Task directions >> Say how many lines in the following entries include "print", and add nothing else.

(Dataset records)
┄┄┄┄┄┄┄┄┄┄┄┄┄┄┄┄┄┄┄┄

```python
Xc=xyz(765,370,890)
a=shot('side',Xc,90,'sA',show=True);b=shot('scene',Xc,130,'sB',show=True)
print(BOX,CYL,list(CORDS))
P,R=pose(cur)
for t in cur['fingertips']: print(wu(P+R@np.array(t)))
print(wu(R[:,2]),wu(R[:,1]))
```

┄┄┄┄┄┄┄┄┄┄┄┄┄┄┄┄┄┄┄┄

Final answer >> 3